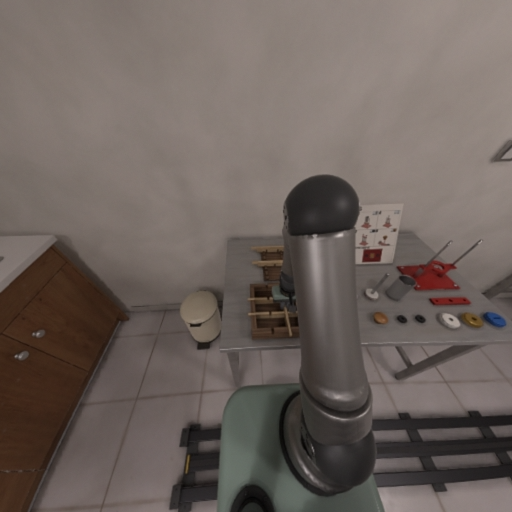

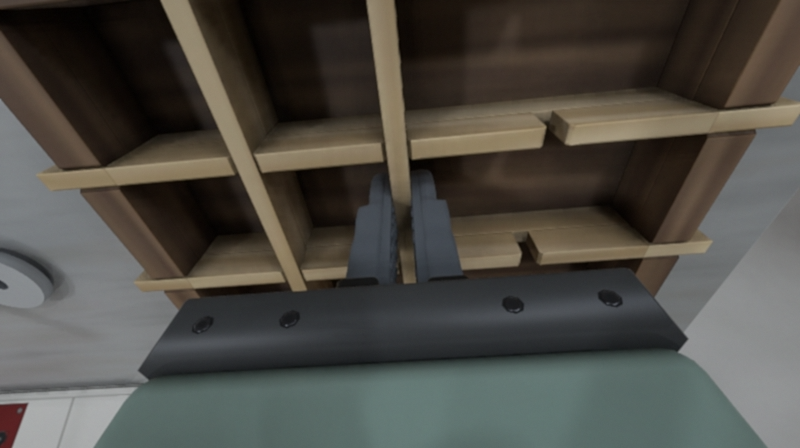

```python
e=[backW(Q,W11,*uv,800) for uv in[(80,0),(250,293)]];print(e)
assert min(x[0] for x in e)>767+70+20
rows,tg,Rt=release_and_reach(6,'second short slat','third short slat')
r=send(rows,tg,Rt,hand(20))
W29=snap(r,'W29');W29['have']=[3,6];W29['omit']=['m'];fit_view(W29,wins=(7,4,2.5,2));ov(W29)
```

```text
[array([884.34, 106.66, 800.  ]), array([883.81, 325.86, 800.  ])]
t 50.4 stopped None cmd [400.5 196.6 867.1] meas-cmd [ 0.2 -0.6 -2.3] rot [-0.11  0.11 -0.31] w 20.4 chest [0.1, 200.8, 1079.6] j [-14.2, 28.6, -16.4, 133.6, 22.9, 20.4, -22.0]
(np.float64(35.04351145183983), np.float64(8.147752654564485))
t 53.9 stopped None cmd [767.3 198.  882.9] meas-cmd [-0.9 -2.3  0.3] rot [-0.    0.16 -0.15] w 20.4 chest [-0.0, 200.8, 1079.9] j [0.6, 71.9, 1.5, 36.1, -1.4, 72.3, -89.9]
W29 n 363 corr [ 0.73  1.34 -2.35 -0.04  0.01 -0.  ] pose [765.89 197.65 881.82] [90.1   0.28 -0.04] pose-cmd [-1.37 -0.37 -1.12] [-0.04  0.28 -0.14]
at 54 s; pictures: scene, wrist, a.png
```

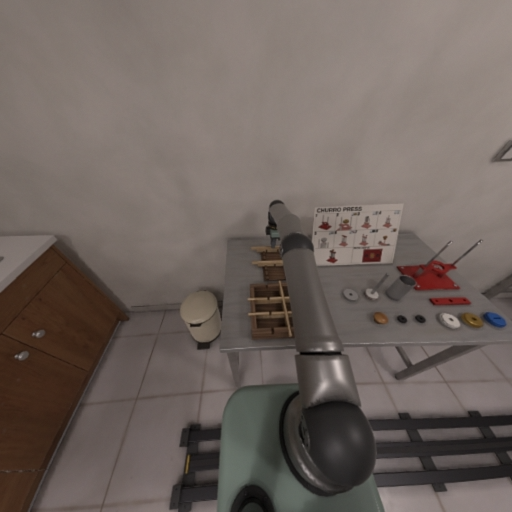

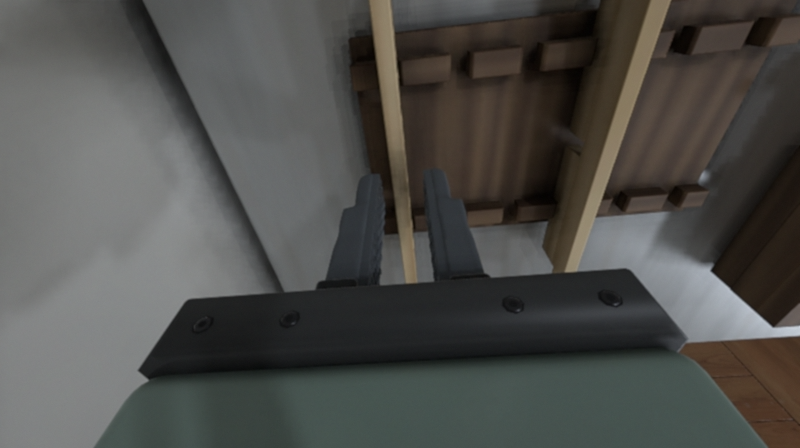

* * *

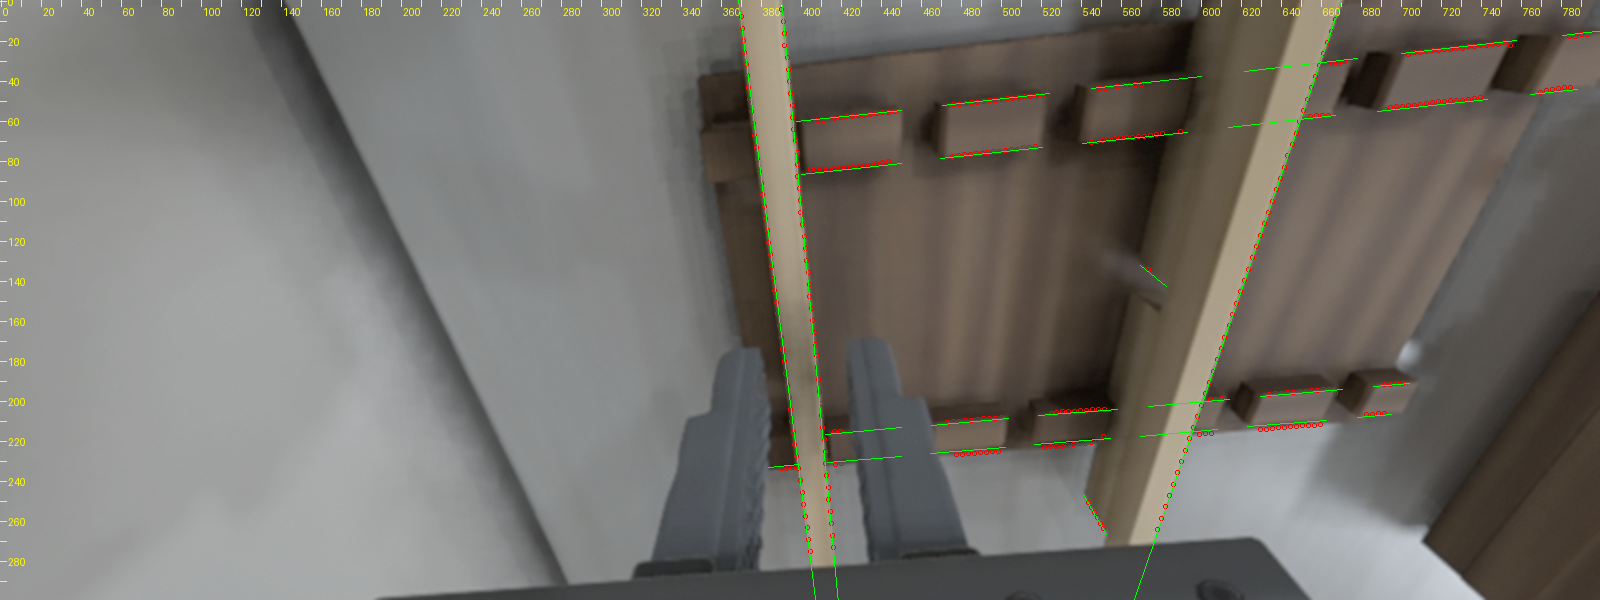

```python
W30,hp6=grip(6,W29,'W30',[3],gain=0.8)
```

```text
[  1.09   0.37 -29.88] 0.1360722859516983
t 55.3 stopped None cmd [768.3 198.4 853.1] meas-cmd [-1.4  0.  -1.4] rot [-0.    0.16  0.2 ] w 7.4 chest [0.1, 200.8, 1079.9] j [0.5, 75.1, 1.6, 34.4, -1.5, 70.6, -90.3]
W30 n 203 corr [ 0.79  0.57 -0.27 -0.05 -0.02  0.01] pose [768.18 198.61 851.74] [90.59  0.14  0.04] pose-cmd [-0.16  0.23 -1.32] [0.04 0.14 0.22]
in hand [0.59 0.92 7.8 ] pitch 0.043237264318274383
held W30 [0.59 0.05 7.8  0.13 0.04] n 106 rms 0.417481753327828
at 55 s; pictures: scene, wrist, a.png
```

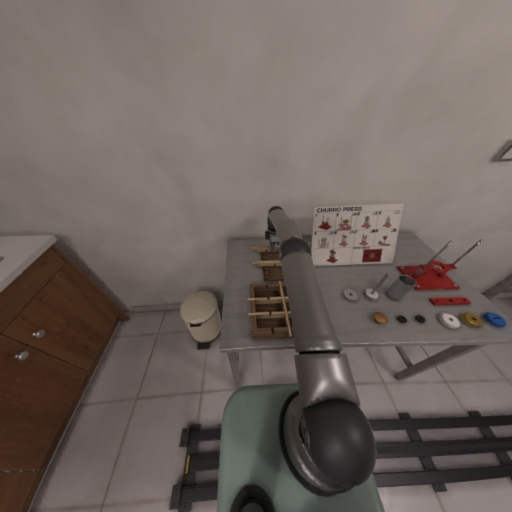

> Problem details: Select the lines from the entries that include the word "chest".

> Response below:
t 50.4 stopped None cmd [400.5 196.6 867.1] meas-cmd [ 0.2 -0.6 -2.3] rot [-0.11  0.11 -0.31] w 20.4 chest [0.1, 200.8, 1079.6] j [-14.2, 28.6, -16.4, 133.6, 22.9, 20.4, -22.0]
t 53.9 stopped None cmd [767.3 198.  882.9] meas-cmd [-0.9 -2.3  0.3] rot [-0.    0.16 -0.15] w 20.4 chest [-0.0, 200.8, 1079.9] j [0.6, 71.9, 1.5, 36.1, -1.4, 72.3, -89.9]
t 55.3 stopped None cmd [768.3 198.4 853.1] meas-cmd [-1.4  0.  -1.4] rot [-0.    0.16  0.2 ] w 7.4 chest [0.1, 200.8, 1079.9] j [0.5, 75.1, 1.6, 34.4, -1.5, 70.6, -90.3]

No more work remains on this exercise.